Mutations are changes to the base sequence of DNA.

Types of Errors

• Substitution - one base is substitued with another.
• Deletion - one base is deleted.
• Insertion - an extra base is added.
• Duplication - one or more bases are repeated.
• Inversion - a sequence of bases is reversed.

Cystic fibrosis is a genetic disorder caused by a mutation in a gene. The protein the gene codes for is important for mucus production.

Gene - A sequence of bases on a DNA molecule that codes for a protein, which results in a characteristic.

Allele - A different version of a gene.

Genotype - The alleles a person has.

Phenotype - The characteristics the alleles produce.

Dominant - An allele whose characteristic appears in the phenotype even when there's only one copy.

Recessive - An allele whose charateristics only appears in the phenotype if two copies are present.

Homozygote - An organism that carries two copies of the same allele.

Heterozygote - An organism that carriers two different alleles.

• The cilia are unable to move the mucus towards the troat because it is so thick and sticky.

• This means the mucus builds up in the airways.

• Some airways can become completely blocked by mucus - gas exchange can't take place in area below the blockage.

• This means that the surface area available for gas exchange is reduced, causing breathing difficulties.

• Sufferers are also more prone to lung in fections as mucus containing microorganisms can't be removed.

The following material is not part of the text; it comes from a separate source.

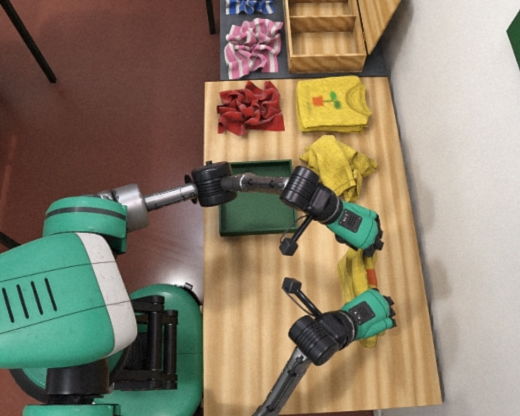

• The tube that connects the pancreas to the small intestine can become blocked with mucus - preventing digestive enzymes produced by the pancreas form reaching the small in testine. this reduces the sufferers ability to digest food and so fewer nutrients can be absorbed.

• The mucus can cause cysts to form in the pancreas. These inhibit the production of enzymes, which also reduces the ability to digest food and absorb nutrients.

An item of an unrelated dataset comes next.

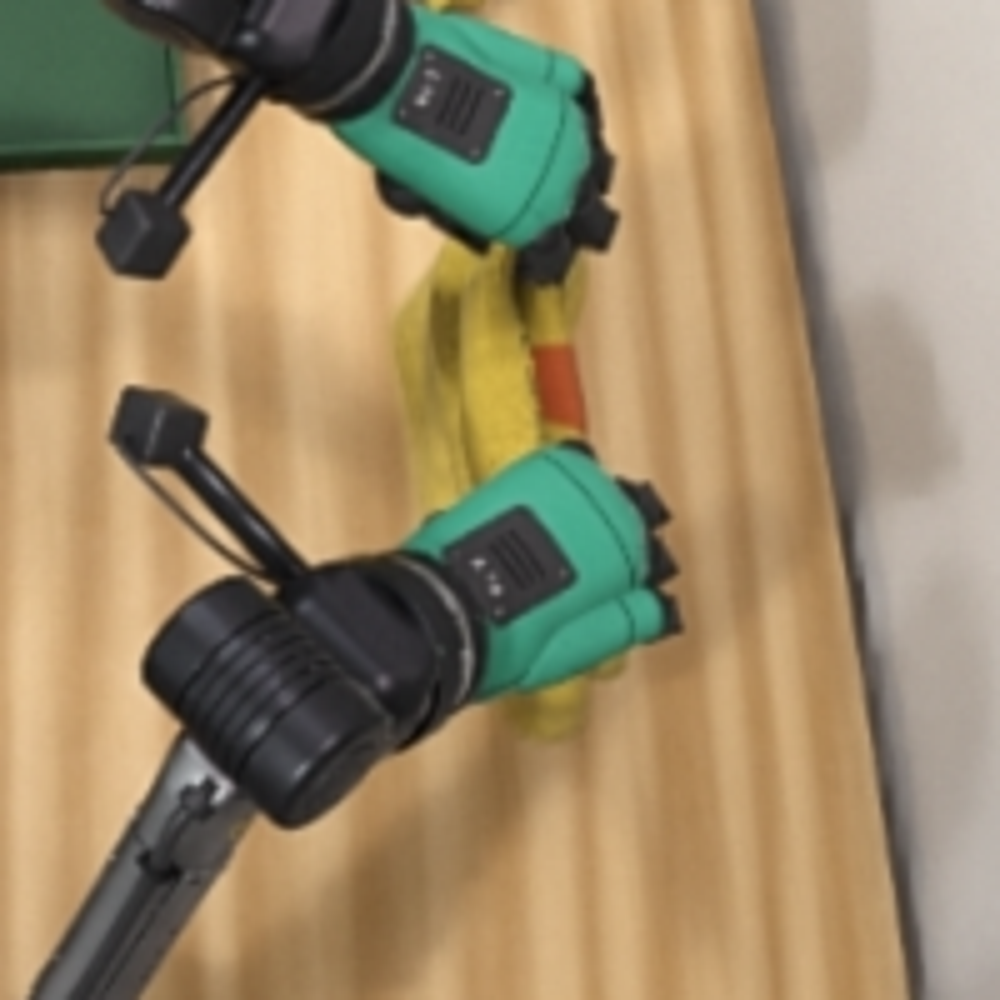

• The mucus lining the small intestine is abnormally thick - this inhibit the absorption of nutrients.

In men, the tubes connecting the testicles to the penis are absent in some sufferes and can become blocked by thinck mucus in others. This means that any sperm produced can't reach the penis.

In women, thickened cervical mucus can prevent the sperm from reaching the egg. The sperm has to travel through this mucus to reach the egg - thick mucus reduces the motility of the sperm, reducing it's chances of making it to the egg.

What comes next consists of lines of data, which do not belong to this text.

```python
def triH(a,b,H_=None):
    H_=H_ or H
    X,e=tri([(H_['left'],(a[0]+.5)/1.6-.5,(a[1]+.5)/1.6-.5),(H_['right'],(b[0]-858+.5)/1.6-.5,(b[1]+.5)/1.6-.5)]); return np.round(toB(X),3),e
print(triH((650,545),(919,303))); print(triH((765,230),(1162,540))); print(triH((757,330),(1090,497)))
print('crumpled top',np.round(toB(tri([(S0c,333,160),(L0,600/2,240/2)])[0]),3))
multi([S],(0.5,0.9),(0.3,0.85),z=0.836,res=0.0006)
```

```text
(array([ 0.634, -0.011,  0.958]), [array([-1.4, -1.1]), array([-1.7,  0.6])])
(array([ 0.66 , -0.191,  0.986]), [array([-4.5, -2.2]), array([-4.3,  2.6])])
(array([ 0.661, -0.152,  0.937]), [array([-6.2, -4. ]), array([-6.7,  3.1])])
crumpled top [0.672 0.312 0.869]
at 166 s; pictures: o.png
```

Gene therapy involves altering the alleles inside cells to cure genetic disorders.

Somatic theraphy - this involves changing the alleles in body cells.

Germ line therapy - this involves changing the allels in the sex cells.

• Carrier testing is offered to individuals with a family history of genetic disorders.
• It shows whether people without a disorder carry an allele that can cause a disorder.
• Couples can be tested before having children to determine the chances of any future children having the disorder.
• Carrier testing allows people to make informed decisions about things like whether to have children and whether to carry out prenatal testing if the woman is pregnant.

Social and Ethical issues:

• Finding out you're a carrier may cause emotional stress.
• The tests aren't always 100% accurate.
• There are concerns thath the results of genetic tests could be used by emplors or life insurance companies.

PGD is carried out on embroyos produced by IVF. It involves screening embryos for genetic disorders before they're implanted into the woman. This aviods the issue of abortion.

Social and Ethical issues:

• It can be used to find out other characteristics - leading to concerns of designer babies.
• False results could provide incorrect information.

Prenatal tests involve screening unborn babies for genetic disorders.

Amniocentesis

Carried out at 15 - 16 weeks. Sample of amniotic fluid is obtained using a very fine needle. This fluid contains fetal cells. The cells contain DNA, which can be analysed.

Chorionic villus sampling (CVS)

This is carried out at 8 - 12 weeks. A sample of cells is taken from the chorionic villi (cord) using a fine needle or a catheter. The cells contain fetal DNA, which can be analysed.

Social and Ethical issues:

• Prenatal tests slightly increase the risk of miscarriage (by 1%)
• Fasle results could provide incorrect information.
• Some people consider it unethical to abort a fetus because it has a genetic disorder.